Israel kills more than 250 in Lebanon in deadliest day of war on Wednesday

Israel carried out its heaviest strikes on Lebanon since the conflict began last month, killing more than 250 people on Wednesday and wounding over 1,100, as a bitter dispute over whether Lebanon is covered by the US-Iran ceasefire threatened to unravel the fragile truce within hours of it being announced.

At least five consecutive strikes hit Beirut on Wednesday afternoon, sending columns of smoke over the capital as Israel’s military said it had launched the largest coordinated strike of the war. More than 100 Hezbollah command centres and military sites were targeted across Beirut, the Bekaa Valley and southern Lebanon within ten minutes, the military said. The highest toll was in Beirut, where 91 people were killed. Lebanon’s civil defence service put the overall death toll at 254, with the health ministry reporting 182 dead and describing the figure as not final.

It was the deadliest single day of the conflict that erupted on 2 March, when Hezbollah fired rockets at Israel in support of Tehran following the US-Israeli attack on Iran two days earlier.

“The scale of the killing and destruction in Lebanon today is nothing short of horrific,” said UN Human Rights Chief Volker Türk. “Such carnage, within hours of agreeing to a ceasefire with Iran, defies belief.“

Ceasefire row deepens

Hezbollah said it had halted attacks early on Wednesday after being told it was covered by the ceasefire, only to resume rocket fire on northern Israel after the strikes. “Hezbollah was informed that it is part of the ceasefire — so we abided by it, but Israel as usual has violated it and committed massacres all across Lebanon,” senior Hezbollah lawmaker Ibrahim al-Moussawi told Reuters.

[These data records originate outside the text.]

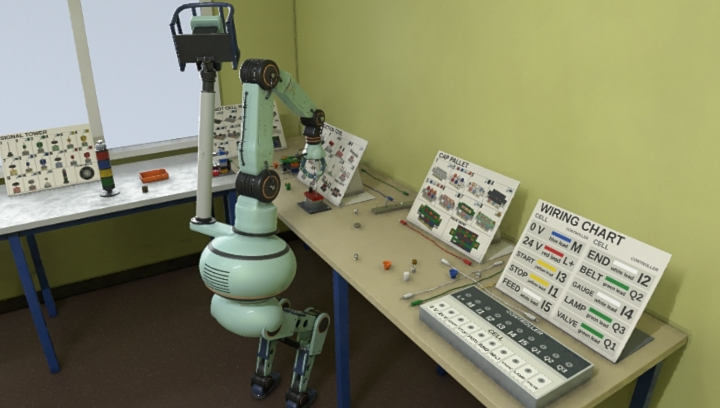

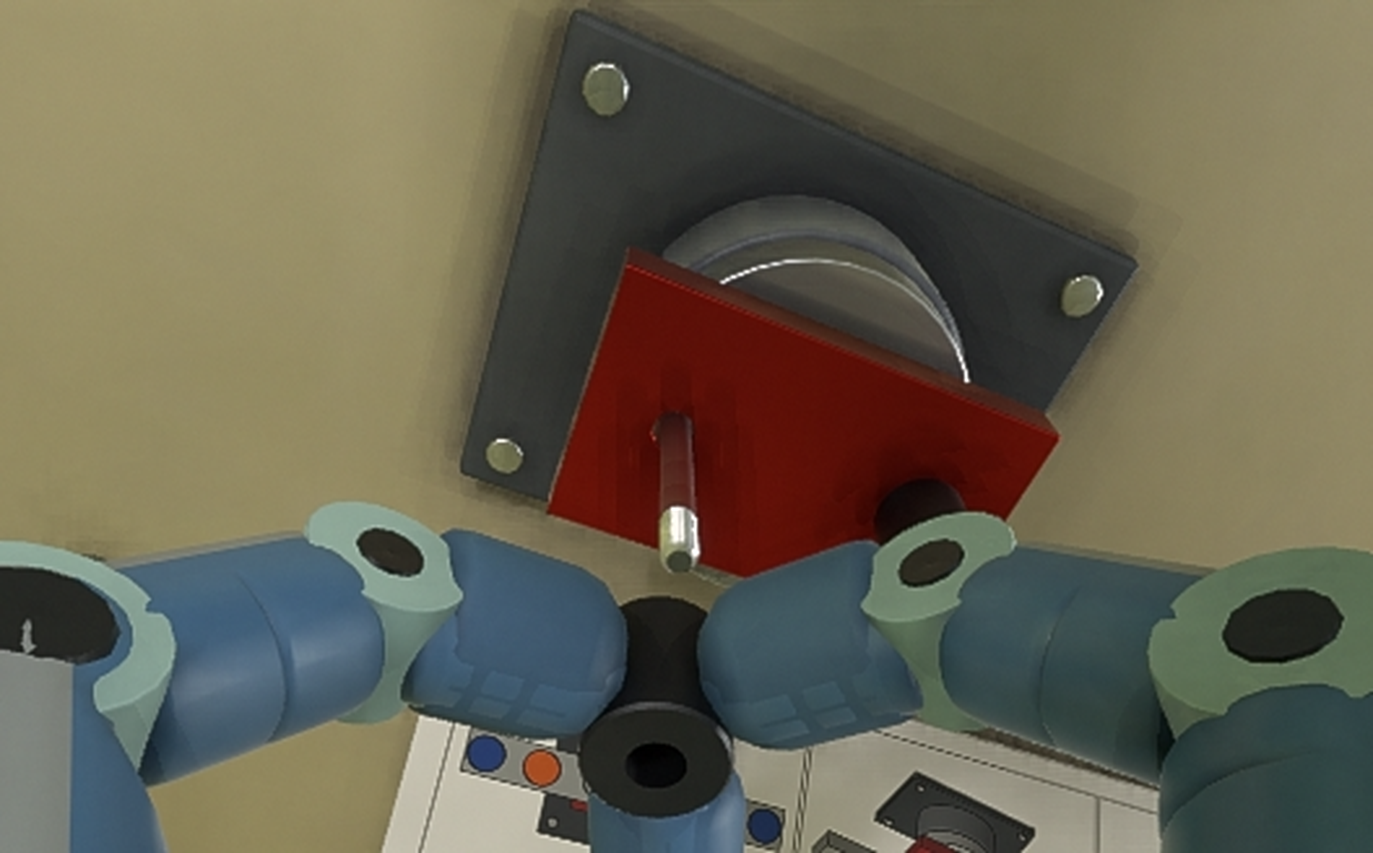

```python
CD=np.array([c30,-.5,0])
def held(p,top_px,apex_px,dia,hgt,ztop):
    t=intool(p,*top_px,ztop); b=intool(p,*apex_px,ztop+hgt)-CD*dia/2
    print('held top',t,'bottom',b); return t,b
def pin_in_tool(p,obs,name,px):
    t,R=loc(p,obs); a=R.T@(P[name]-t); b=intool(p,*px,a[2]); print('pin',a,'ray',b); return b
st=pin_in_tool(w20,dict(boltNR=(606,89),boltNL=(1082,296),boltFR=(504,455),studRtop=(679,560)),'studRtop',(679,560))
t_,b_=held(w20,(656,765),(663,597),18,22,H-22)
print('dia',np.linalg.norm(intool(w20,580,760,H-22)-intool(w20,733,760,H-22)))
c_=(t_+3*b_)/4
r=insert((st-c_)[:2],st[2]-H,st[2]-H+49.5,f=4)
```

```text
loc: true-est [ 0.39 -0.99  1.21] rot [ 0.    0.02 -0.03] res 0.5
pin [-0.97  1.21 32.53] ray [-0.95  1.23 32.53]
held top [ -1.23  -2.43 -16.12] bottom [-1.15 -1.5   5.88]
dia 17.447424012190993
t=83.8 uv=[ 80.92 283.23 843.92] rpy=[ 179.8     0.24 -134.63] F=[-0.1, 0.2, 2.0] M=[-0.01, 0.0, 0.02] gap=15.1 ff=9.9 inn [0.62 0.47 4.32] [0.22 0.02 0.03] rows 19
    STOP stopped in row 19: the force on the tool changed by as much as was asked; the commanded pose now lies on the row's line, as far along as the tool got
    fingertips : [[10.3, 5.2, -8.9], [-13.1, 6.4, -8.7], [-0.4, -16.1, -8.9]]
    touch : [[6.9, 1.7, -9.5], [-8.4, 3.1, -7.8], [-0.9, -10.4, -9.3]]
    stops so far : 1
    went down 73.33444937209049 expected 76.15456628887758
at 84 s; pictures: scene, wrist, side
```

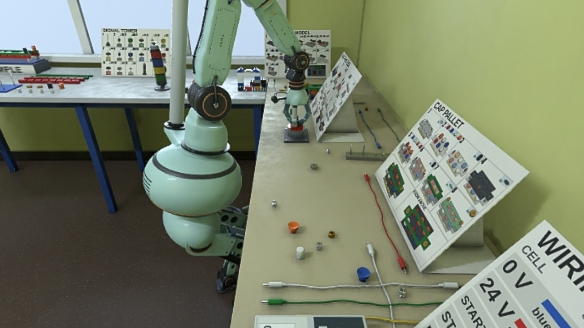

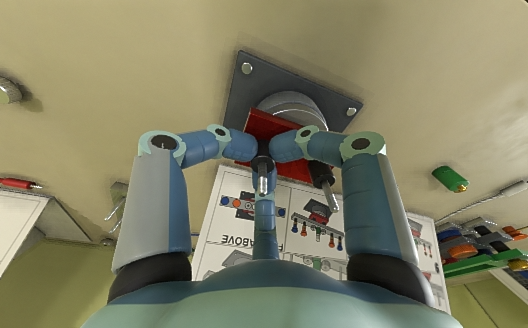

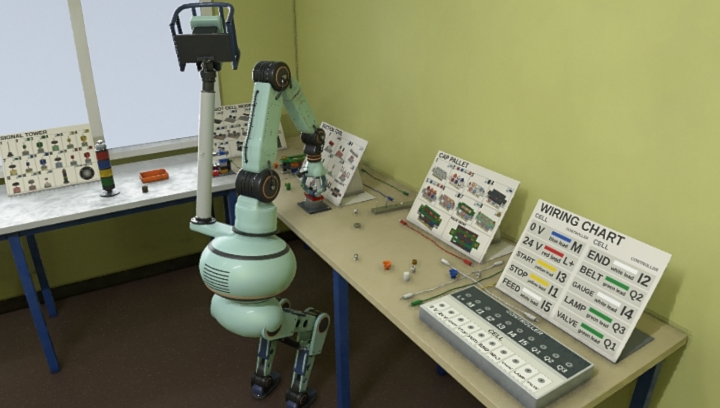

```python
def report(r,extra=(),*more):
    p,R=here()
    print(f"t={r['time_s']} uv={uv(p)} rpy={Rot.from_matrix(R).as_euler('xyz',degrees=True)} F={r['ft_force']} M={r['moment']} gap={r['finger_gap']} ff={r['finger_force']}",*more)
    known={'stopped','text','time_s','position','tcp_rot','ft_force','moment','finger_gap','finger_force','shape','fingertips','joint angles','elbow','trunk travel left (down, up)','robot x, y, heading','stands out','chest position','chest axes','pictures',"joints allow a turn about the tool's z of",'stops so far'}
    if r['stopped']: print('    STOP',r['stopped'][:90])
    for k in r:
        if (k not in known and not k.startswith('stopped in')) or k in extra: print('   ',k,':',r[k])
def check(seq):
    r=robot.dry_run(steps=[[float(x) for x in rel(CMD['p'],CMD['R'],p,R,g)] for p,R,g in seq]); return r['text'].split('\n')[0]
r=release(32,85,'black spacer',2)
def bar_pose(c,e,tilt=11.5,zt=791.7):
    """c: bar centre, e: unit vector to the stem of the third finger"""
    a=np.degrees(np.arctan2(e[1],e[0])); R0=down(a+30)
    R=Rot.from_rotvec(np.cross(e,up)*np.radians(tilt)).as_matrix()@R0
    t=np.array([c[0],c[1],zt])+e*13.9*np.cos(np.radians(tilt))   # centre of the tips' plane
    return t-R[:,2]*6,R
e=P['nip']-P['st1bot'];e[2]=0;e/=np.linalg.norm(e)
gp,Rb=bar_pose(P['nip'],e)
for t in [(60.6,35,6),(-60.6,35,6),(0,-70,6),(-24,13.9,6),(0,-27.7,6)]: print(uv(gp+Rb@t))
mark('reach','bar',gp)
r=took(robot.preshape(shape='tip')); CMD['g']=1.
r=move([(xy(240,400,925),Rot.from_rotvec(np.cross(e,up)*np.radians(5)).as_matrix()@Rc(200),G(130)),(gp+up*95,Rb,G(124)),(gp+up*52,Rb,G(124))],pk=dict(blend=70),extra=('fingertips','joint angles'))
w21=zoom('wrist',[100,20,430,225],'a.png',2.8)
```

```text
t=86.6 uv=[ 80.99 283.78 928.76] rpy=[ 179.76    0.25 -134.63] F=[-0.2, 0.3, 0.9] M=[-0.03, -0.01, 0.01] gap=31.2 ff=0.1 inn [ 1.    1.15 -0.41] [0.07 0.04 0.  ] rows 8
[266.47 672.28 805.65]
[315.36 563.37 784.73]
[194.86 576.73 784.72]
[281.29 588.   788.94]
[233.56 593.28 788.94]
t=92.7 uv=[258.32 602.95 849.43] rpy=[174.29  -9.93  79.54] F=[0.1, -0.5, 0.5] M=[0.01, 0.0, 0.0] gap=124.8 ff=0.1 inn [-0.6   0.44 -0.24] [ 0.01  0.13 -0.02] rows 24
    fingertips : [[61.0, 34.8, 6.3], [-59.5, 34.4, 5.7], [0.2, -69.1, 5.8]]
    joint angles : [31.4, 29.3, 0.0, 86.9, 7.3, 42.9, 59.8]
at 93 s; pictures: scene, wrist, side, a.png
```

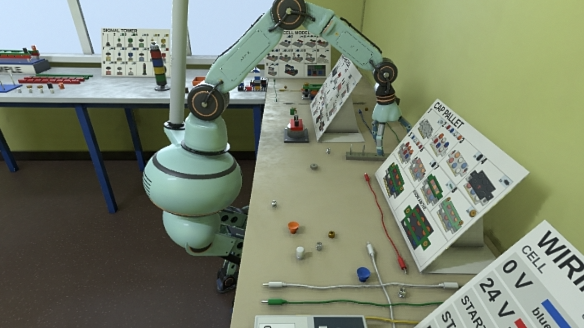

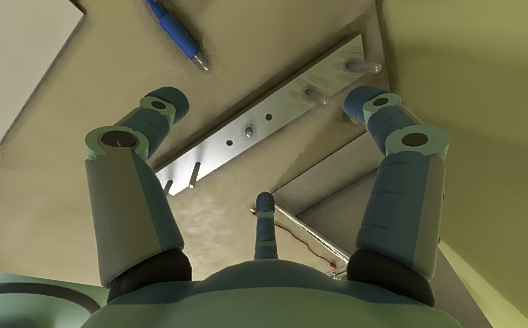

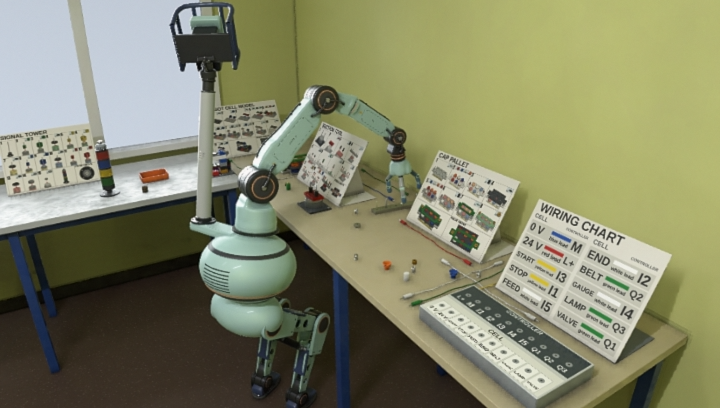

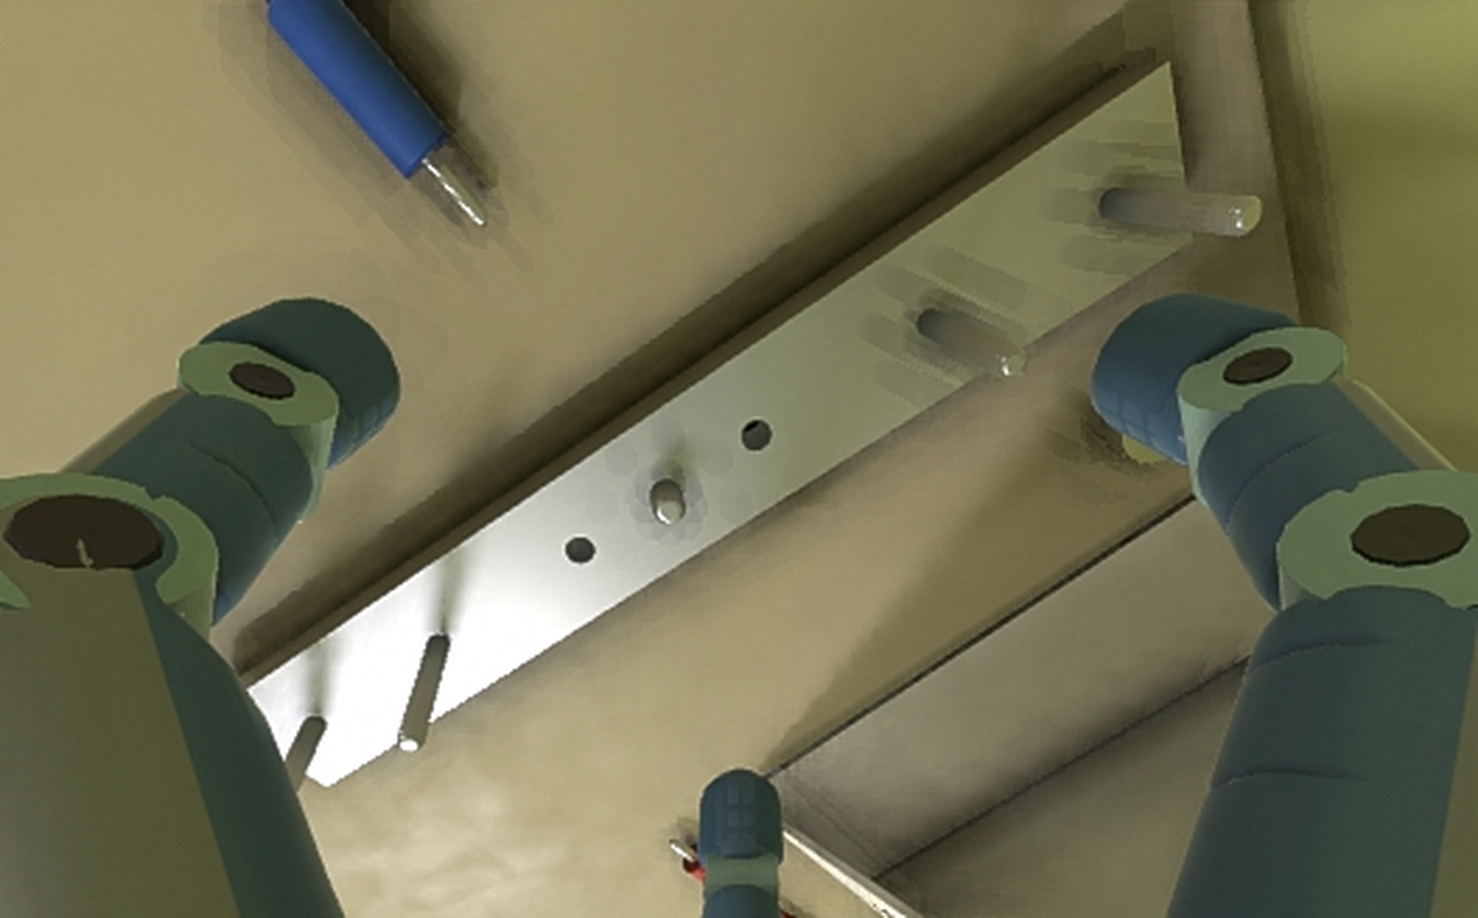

Iranian President Masoud Pezeshkian said a ceasefire in Lebanon was an essential condition of Tehran’s agreement with Washington. Iran’s Revolutionary Guards warned they would deliver a “regret-inducing response” if attacks on Lebanon did not stop.

Israel and the United States maintained that Lebanon was never part of the deal. Prime Minister Benjamin Netanyahu said in a televised address that the military was continuing to strike Hezbollah with full force. White House press secretary Karoline Leavitt and Vice President JD Vance echoed that position, with Vance telling reporters in Budapest: “I think the Iranians thought that the ceasefire included Lebanon, and it just didn’t.”

Pakistani Prime Minister Shehbaz Sharif, a key intermediary in the ceasefire talks, had said earlier that the truce would include Lebanon. A senior Lebanese official told Reuters that Lebanon had not taken part in any of the correspondence leading up to the agreement.

Lebanese President Joseph Aoun condemned the strikes. French President Emmanuel Macron told him he was ready to make a diplomatic push for Lebanon to be included in any ceasefire, according to Aoun.

Southern Lebanon cut off

Israel also destroyed the last remaining bridge linking southern Lebanon to the rest of the country on Wednesday, a senior Lebanese security source said. An Israeli military spokesperson said the area south of the Litani River was now “disconnected from Lebanon.”

Most of Wednesday’s strikes hit civilian-populated areas, Israel’s military acknowledged. Warnings were issued for parts of southern Beirut and southern Lebanon but not for central Beirut, which was also struck. Israel has now issued evacuation orders covering around 15% of Lebanese territory, displacing more than 1.2 million people.

In a western Beirut neighbourhood hit by one of the strikes, Naim Chebbo, 51, swept up shards of glass blown from his window frames. “Tonight I’m not going to sleep because I’m going to be afraid that it’s happening again. I’m living a nightmare,” he said.

Outside a school sheltering displaced people in the southern city of Sidon, families had loaded pillows and blankets onto cars in anticipation of being able to return home before the strikes began. Ahmed Harm, 54, displaced from Beirut’s southern suburbs, voiced a plea shared by many. “Hopefully a ceasefire will be reached,” he said. “Lebanon can’t take it anymore.”